Scallops and soft-boiled egg with creamy lemon dressing Salad
1/ For the creamy lemon dressing
4 Tablespoons of egg mayonnaise
4 Tablespoons of lemon juice
1 pinch of salt
1 pinch of sugar
2/Scallops, egg and herb crumbs
2 Free-range eggs
1 1/2 tablespoon of olive oil
2 tablespoons of Breadcrumbs
1 lemon to be zested
1 1/2 tablespoon of basil finely chopped
2 Tablespoon of olive oil
100g of salad
- To make the dressing, whisk mayonnaise, lemon juice, sugar and salt together.
- Place eggs in a small pot with water and bring to the boil. As soon as the water starts boiling, time for 2 min 15 seconds (for soft boiled eggs with runny yolks). Drain and run eggs under cold water. Peel the eggs and set aside.
- Heat olive oil in a small frying pan. Mix breadcrumbs, lemon zest and herbs together and fry for a couple of minutes until the breadcrumbs are golden and crispy. Transfer to a paper towel to drain and mix with a good pinch of salt (use flaky sea salt if you have it).

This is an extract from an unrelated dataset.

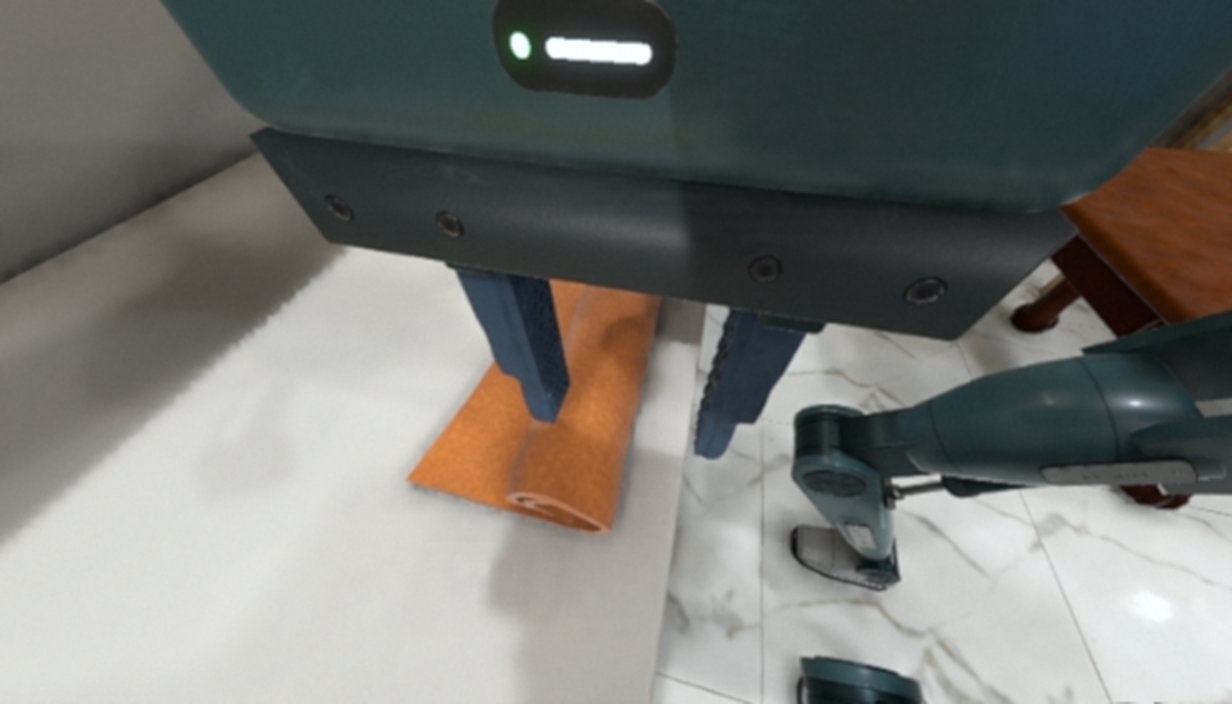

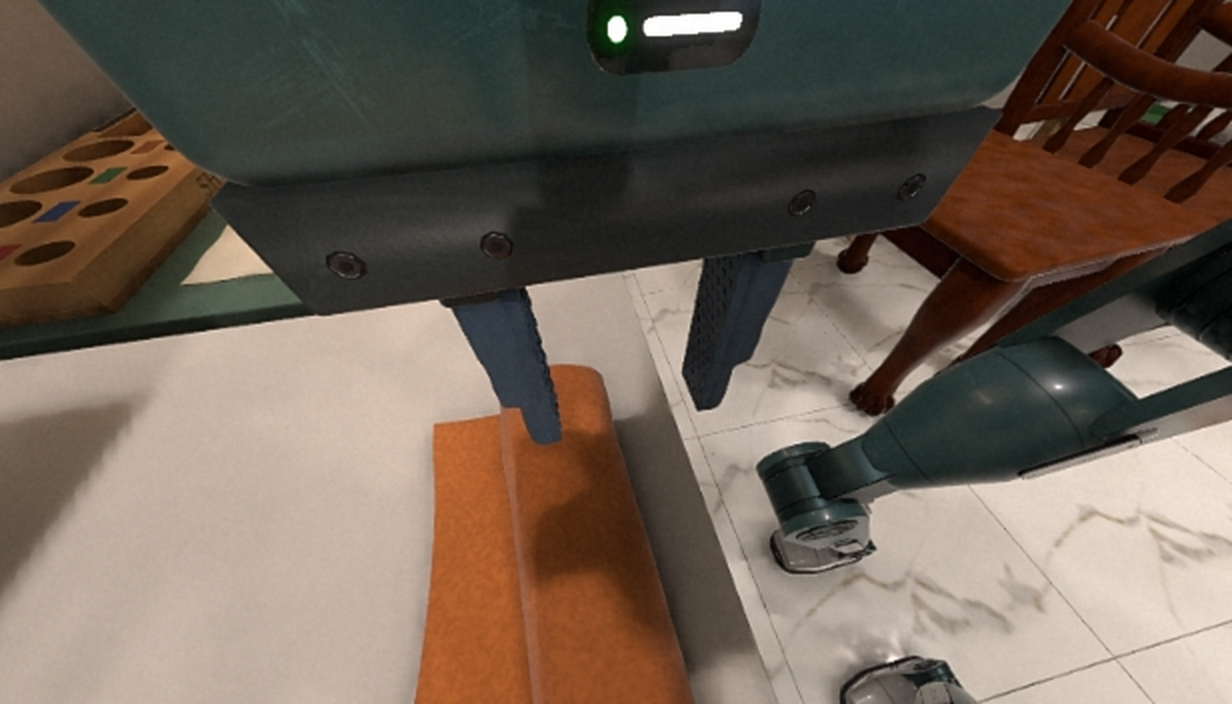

- Heat butter in a frying pan on high heat and add scallops. Cook scallops for 45 seconds on each side, seasoning with salt and pepper while in the pan.
- Divide scallops between plates on top of your salad. Carefully cut eggs in half and arrange one half on each plate. Drizzle over a little extra virgin olive oil and sprinkle over the crispy crumb.
- Dress plates with creamy lemon dressing just before serving.